Date Published: August 23, 2018
Publisher: Public Library of Science
Author(s): Philipp A. Ilinykh, Rodrigo I. Santos, Bronwyn M. Gunn, Natalia A. Kuzmina, Xiaoli Shen, Kai Huang, Pavlo Gilchuk, Andrew I. Flyak, Patrick Younan, Galit Alter, James E. Crowe, Alexander Bukreyev, Jens H. Kuhn.
Recent studies suggest that some monoclonal antibodies (mAbs) specific for ebolavirus glycoprotein (GP) can protect experimental animals against infections. Most mAbs isolated from ebolavirus survivors appeared to target the glycan cap or the stalk region of the viral GP, which is the envelope protein and the only antigen inducing virus-neutralizing antibody response. Some of the mAbs were demonstrated to be protective in vivo. Here, a panel of mAbs from four individual survivors of ebolavirus infection that target the glycan cap or stem region were selected for investigation of the mechanisms of their antiviral effect. Comparative characterization of the inhibiting effects on multiple steps of viral replication was performed, including attachment, post-attachment, entry, binding at low pH, post-cleavage neutralization of virions, viral trafficking to endosomes, cell-to-cell transmission, viral egress, and inhibition when added early at various time points post-infection. In addition, Fc-domain related properties were characterized, including activation and degranulation of NK cells, antibody-dependent cellular phagocytosis and glycan content. The two groups of mAbs (glycan cap versus stem) demonstrated very different profiles of activities suggesting usage of mAbs with different epitope specificity could coordinate inhibition of multiple steps of filovirus infection through Fab- and Fc-mediated mechanisms, and provide a reliable therapeutic approach.

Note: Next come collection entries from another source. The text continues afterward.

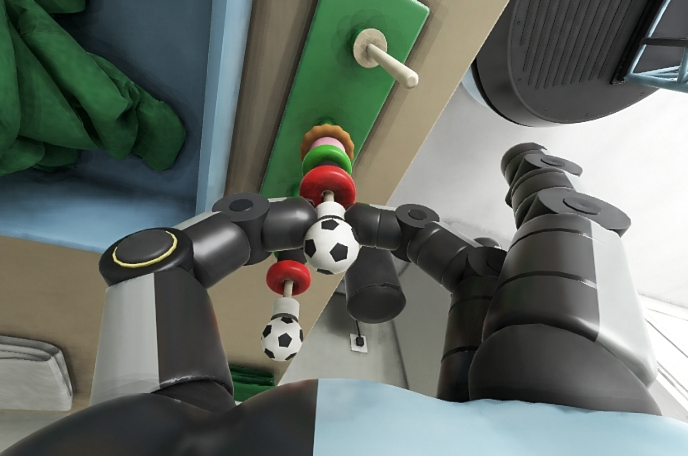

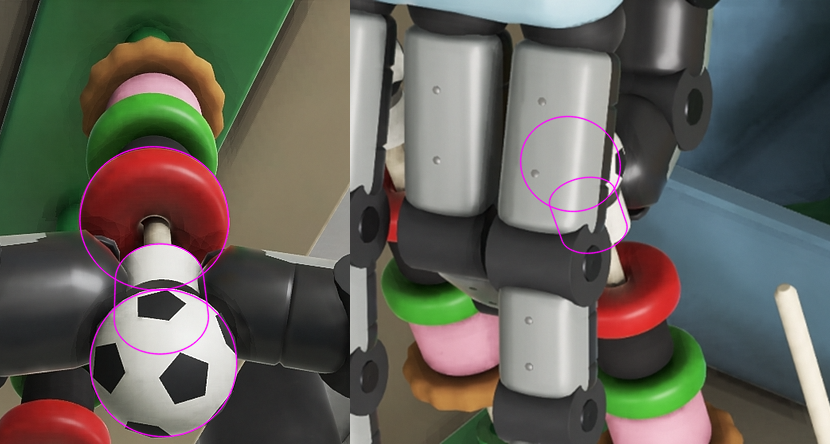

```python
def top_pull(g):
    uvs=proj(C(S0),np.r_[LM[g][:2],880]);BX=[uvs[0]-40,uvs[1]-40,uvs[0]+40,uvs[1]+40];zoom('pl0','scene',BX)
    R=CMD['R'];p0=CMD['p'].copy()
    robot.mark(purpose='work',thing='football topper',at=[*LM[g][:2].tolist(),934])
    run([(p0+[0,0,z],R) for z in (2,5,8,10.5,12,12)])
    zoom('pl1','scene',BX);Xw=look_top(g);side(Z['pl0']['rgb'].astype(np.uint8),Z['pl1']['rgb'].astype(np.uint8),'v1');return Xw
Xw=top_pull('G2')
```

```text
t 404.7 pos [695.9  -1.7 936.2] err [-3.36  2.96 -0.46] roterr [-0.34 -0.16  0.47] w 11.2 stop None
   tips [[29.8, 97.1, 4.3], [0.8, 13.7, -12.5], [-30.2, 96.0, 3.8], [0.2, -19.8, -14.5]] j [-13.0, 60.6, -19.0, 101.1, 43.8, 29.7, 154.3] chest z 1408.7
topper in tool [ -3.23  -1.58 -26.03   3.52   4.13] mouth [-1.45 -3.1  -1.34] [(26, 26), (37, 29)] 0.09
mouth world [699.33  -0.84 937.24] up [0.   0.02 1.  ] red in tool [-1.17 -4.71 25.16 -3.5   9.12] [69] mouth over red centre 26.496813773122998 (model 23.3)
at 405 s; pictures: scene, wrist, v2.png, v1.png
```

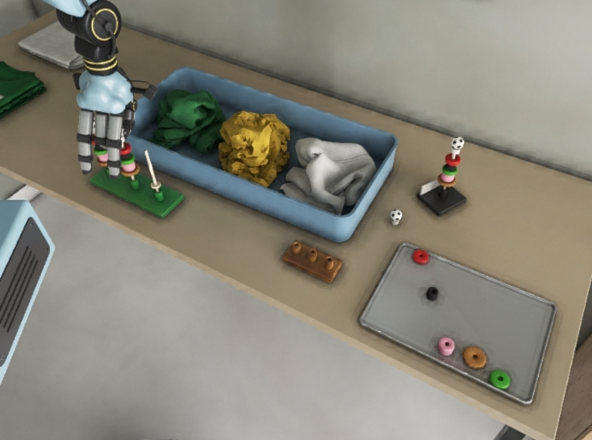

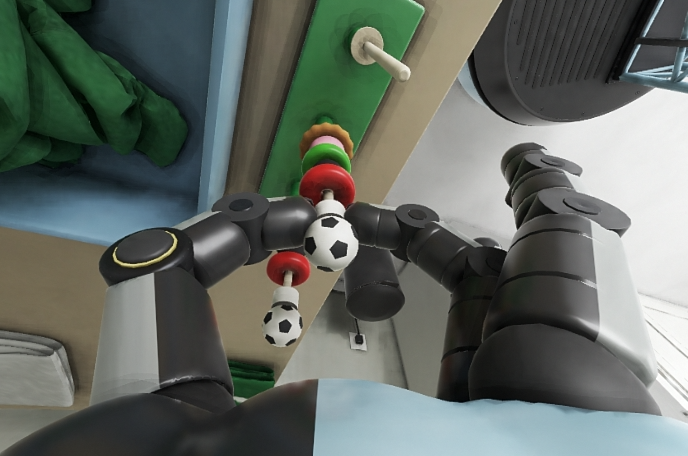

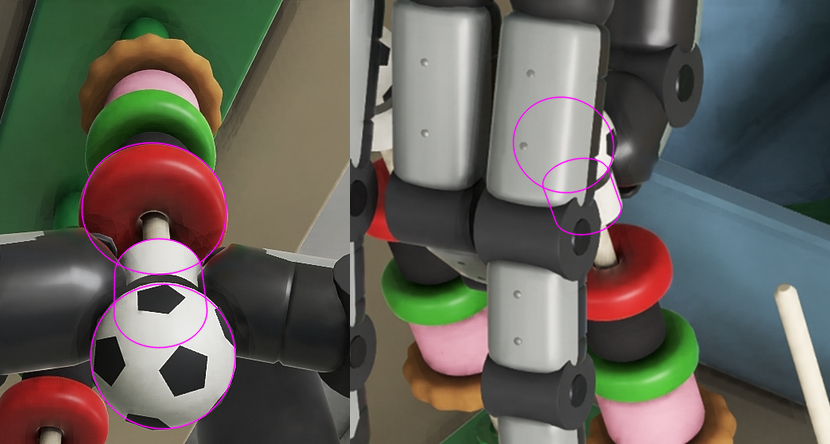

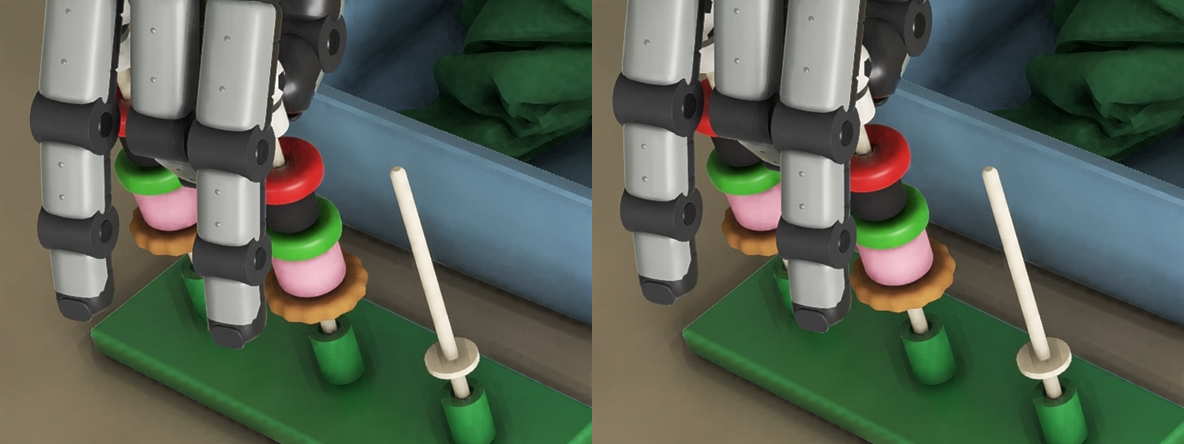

Filoviruses are enveloped, filamentous-like viruses with non-segmented RNA genome of negative polarity. The Ebolavirus genus of the Filoviridae family includes five species: Ebola (EBOV), Sudan (SUDV), Bundibugyo (BDBV), Taï Forest (TAFV) and Reston (RESTV) viruses. Most of these viruses are responsible for highly lethal disease outbreaks, for example the occurrence of 11,323 human fatalities during the 2013–2016 EBOV epidemic in West Africa [1, 2]. Despite intense international collaborative efforts, there is still no licensed therapeutic available against filovirus disease.
The unprecedented epidemic of EBOV in West Africa in 2013–2016 demonstrated the urgent need for treatments against this and related highly pathogenic filoviruses. Antibody-based therapy remains the only available effective strategy against the infection. Further progress in development of more broad and effective filovirus mAbs requires identification of the mechanism of the protective effect of these mAbs.